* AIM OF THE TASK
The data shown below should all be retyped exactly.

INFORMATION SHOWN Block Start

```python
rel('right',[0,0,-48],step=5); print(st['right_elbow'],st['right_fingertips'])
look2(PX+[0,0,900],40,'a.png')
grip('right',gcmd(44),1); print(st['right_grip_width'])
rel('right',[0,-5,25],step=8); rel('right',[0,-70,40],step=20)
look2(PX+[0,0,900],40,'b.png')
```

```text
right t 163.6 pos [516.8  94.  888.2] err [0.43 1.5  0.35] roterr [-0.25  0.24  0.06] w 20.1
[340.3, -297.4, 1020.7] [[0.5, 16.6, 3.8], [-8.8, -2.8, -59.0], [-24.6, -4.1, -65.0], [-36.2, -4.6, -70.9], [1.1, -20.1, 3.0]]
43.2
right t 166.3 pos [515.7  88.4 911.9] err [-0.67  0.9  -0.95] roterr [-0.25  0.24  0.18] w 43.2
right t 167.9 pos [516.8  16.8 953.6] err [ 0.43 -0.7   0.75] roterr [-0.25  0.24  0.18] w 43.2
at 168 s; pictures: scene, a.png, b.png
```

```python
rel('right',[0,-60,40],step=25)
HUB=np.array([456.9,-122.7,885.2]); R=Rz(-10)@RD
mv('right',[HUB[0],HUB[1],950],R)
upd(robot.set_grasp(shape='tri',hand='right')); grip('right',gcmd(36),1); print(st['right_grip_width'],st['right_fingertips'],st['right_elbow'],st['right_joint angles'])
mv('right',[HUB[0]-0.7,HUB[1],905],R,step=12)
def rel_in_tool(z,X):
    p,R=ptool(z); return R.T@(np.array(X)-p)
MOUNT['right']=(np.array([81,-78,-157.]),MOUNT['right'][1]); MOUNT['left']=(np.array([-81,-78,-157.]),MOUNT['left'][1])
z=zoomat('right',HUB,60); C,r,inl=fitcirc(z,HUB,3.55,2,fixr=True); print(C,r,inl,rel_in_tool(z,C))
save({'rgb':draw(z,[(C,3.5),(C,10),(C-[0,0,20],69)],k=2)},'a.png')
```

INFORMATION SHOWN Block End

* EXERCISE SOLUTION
```python
rel('right',[0,0,-48],step=5); print(st['right_elbow'],st['right_fingertips'])
look2(PX+[0,0,900],40,'a.png')
grip('right',gcmd(44),1); print(st['right_grip_width'])
rel('right',[0,-5,25],step=8); rel('right',[0,-70,40],step=20)
look2(PX+[0,0,900],40,'b.png')
```

```text
right t 163.6 pos [516.8  94.  888.2] err [0.43 1.5  0.35] roterr [-0.25  0.24  0.06] w 20.1
[340.3, -297.4, 1020.7] [[0.5, 16.6, 3.8], [-8.8, -2.8, -59.0], [-24.6, -4.1, -65.0], [-36.2, -4.6, -70.9], [1.1, -20.1, 3.0]]
43.2
right t 166.3 pos [515.7  88.4 911.9] err [-0.67  0.9  -0.95] roterr [-0.25  0.24  0.18] w 43.2
right t 167.9 pos [516.8  16.8 953.6] err [ 0.43 -0.7   0.75] roterr [-0.25  0.24  0.18] w 43.2
at 168 s; pictures: scene, a.png, b.png
```

```python
rel('right',[0,-60,40],step=25)
HUB=np.array([456.9,-122.7,885.2]); R=Rz(-10)@RD
mv('right',[HUB[0],HUB[1],950],R)
upd(robot.set_grasp(shape='tri',hand='right')); grip('right',gcmd(36),1); print(st['right_grip_width'],st['right_fingertips'],st['right_elbow'],st['right_joint angles'])
mv('right',[HUB[0]-0.7,HUB[1],905],R,step=12)
def rel_in_tool(z,X):
    p,R=ptool(z); return R.T@(np.array(X)-p)
MOUNT['right']=(np.array([81,-78,-157.]),MOUNT['right'][1]); MOUNT['left']=(np.array([-81,-78,-157.]),MOUNT['left'][1])
z=zoomat('right',HUB,60); C,r,inl=fitcirc(z,HUB,3.55,2,fixr=True); print(C,r,inl,rel_in_tool(z,C))
save({'rgb':draw(z,[(C,3.5),(C,10),(C-[0,0,20],69)],k=2)},'a.png')
```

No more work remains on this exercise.